Suatu pagi saya mengikuti peneliti, yang ber­nama Sakamaki Tetsuya, masuk ke hutan. Dia dari Universitas Kyoto juga. Saya segera me­nyaksikan kejadian yang, berdasarkan gambaran populer spesies ini, mustahil terjadi. Bonobo bertengkar. Bonobo berburu mangsa. Berjam-jam berlalu tanpa berhubungan seks. Benarkah ini satwa yang sangat terkenal dengan gaya hidupnya yang damai dan gila seks?

Saat saya dan Sakamaki mengamati kawanan bonobo menikmati buah boleka—sejenis ke­ranji Afrika yang buahnya lebih kecil—dia me­­ngenalkan nama setiap bonobo. Betina di sana, yang terlihat sedang berahi, kami panggil Nova, katanya. Dia terakhir melahirkan tahun 2008; area genitalnya yang membengkak se­cara mencolok, seperti bantal jambon yang ditempelkan ke pantat, menunjukkan ke­siapannya untuk dibuahi lagi.

Betina yang ini Nao, katanya, sangat tua, sangat senior. Nao memiliki dua anak betina, yang sulung masih bersama kelompok ini. Dan betina di sana, Kiku namanya, juga sangat senior, dengan tiga anak jantan dalam kelompok ini. Salah satu anaknya Nobita—mudah dikenali, tutur Sakamaki, dari badannya yang besar dan jari tangan kanan serta kedua kakinya yang buntung, dan biji pelirnya yang hitam.

Jarinya buntung akibat kena jerat. Nobita tampaknya menjadi jantan utama, meski pengakuan status jantan utama dalam kelompok bonobo tidak terlalu berarti.!break!

Sekarang kami mengikuti bonobo ke dalam rumpun pohon musanga, dan satwa ini sibuk melahap buahnya yang hijau berair. Tiba-tiba pecah adu mulut antara Nobita dan jantan lain, Jiro. Kiku, induk Nobita yang sudah sepuh, bergegas datang untuk membela anaknya. Jiro yang gentar menghadapi keduanya pun mundur. Dia merajuk di pohon tak jauh dari situ.

Menarik, catat Sakamaki, sekalipun Nobita jantan terbesar dalam kelompok ini, namun tetap dibela induknya saat berkelahi. Empat puluh menit kemudian, ketika ke­ributan terdengar lagi, Sakamaki menunjukkan sumber keriuhan itu: seekor Anomalurus (satwa pengerat yang bisa terbang, seperti walangkopo), berusaha menyelamatkan diri di batang pohon, sementara beberapa bonobo datang memburu.

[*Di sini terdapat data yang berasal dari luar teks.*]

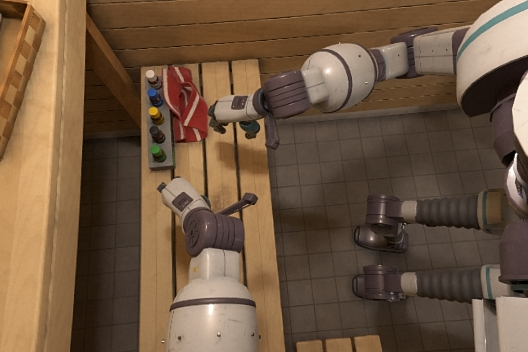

Saat bonobo mendekat, sang Anomalurus meluncur terbang. Kemudian kami melihat Anomalurus kedua. Meskipun demikian, beberapa saat kemudian bonobo lain melihatnya, dan kelompok itu pun menyerbu dengan teriakan ganas sang pemangsa. Seekor bonobo memanjat batang itu dengan susah-payah. Sang Anomalurus bergegas naik enam meter lagi, semudah tokek merayap di dinding.

Begitu terkepung oleh kawanan bonobo yang haus darah, satwa pengerat kecil itu pun meluncur terbang di antara cabang dan semak untuk menyelamatkan diri. “Perilaku berburu—sangat jarang terjadi,” kata Sakamaki. “Jadi, Anda sangat beruntung.” Belum lagi setengah hari saya di Wamba, anggapan saya terhadap bonobo sudah dikacaukan oleh realitas, kontras, dan komplikasi.

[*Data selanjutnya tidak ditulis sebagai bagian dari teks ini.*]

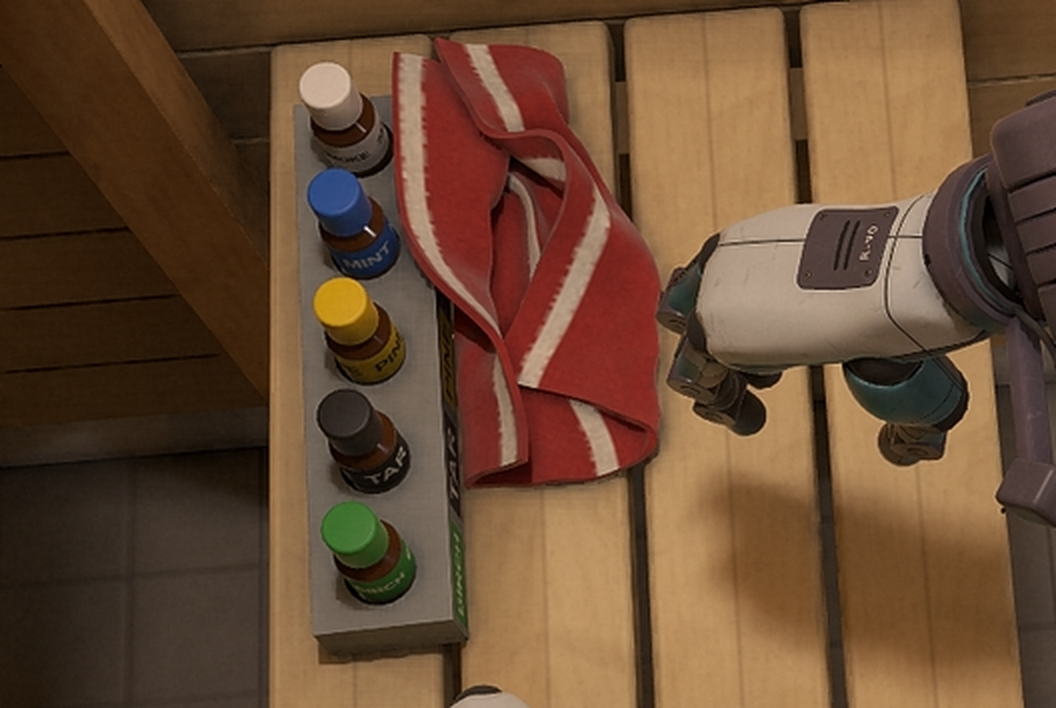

Bonobo memang membingungkan orang sejak pertama diteliti. Pada 1927, ahli zoologi Belgia bernama Henri Schouteden memeriksa tengkorak dan kulit milik satwa aneh dari Kongo Belgia, yang dikira simpanse betina dewasa. Tahun berikutnya, ahli zoologi Jerman, Ernst Schwarz, mengunjungi museum Schouteden.